Commemorating the Forgotten
War the Korean War Veterans Memorial Committee also
installed a sun dial at the memorial where on July 27 every
year at exactly 10 am the time the hostilities were
ordered to cease the sun shines directly through the
soldiers head to illuminate the commemorative plaque
installed in the ground near the cutout.
At the base of the memorial
engraved on stone with the country flag overhead is the roll
of honour of the dead, wounded and missing, with the United
States in the lead with a figure of 54,246, 1,03,248 and 8,177
respectively.
In New York itself, there are
two more war memorials remembering the Korean war veterans
who had sacrificed their lives in a bitterly fought war that
not only saw President Truman removing from command Gen Mac
Arthur for his aggressive policies, but the ushering
in of an era of American armed intervention in subsequent
years in Vietnam, Afghanistan and Iraq.
Now how well do we Indians remember
our own war dead is the question that I wish to pose to my
countrymen. My regiment, Hodsons Horse or 4 Horse as
it is now called, fought at Somme and Cambrai in the First
World War, then in the Second WW, subsequently in the 1965
and 1971 wars and many perished in all of them
Likewise, there are hundreds
of other Indian units which give their all for the Tricolour
that flutters proudly over the ramparts of the Red Fort every
Independence Day.

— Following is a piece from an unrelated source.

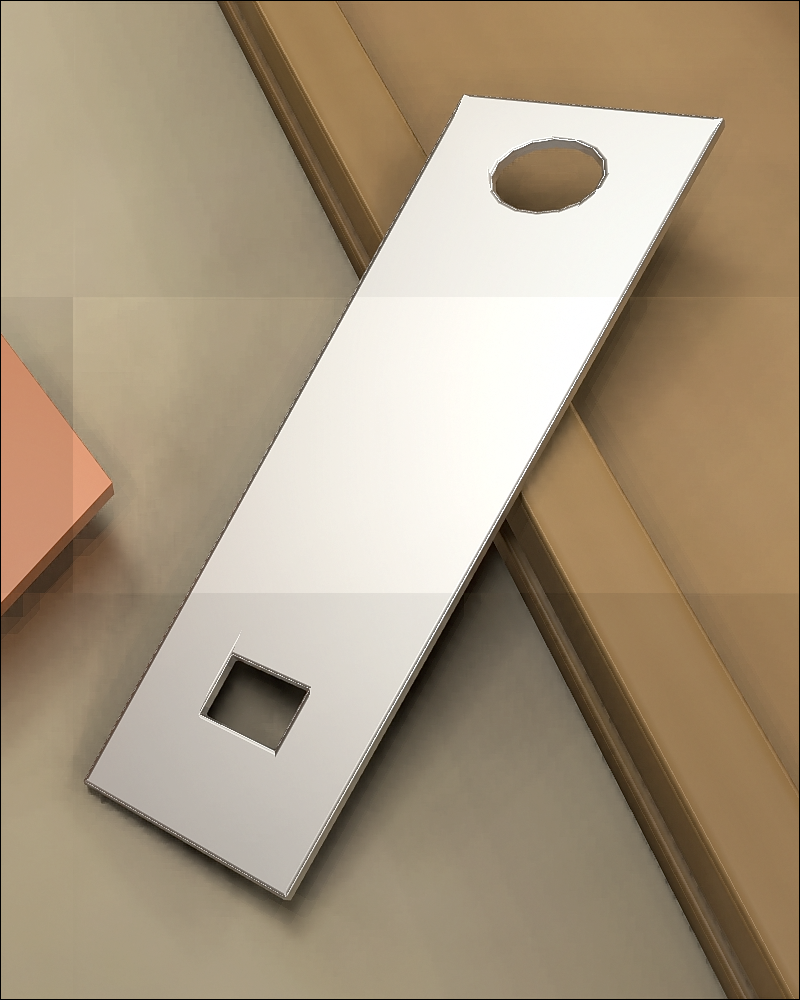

But where, may I ask, are the lights that
should burn eternally in remembrance or the memorial, if not
memorials, for them in our ungrateful land?
Like in New York, where in our
large cities are the edifices that will remember our dead,
and like in the Vietnam war memorial in Washington, where
is the space where a mother will put her trembling finger
across her beloved sons name and weep in silence?
The Arlington National Cemetary
honours the Unknown American soldier who died without his
remains being identified, and carries an inscription saying,
Here rests in honoured glory an American soldier known
but to God.
The unknown French dead of the
First World War lie remembered and honoured at the Arc de
Triomphe in Paris. In the United Kingdom the Unknown Warrior
rests in glory and peace at Westminster Abbey.
These tombs also commemorate
the unidentified fallen of any of the later wars. What we
do for our departed soldiers in India, I will come to later.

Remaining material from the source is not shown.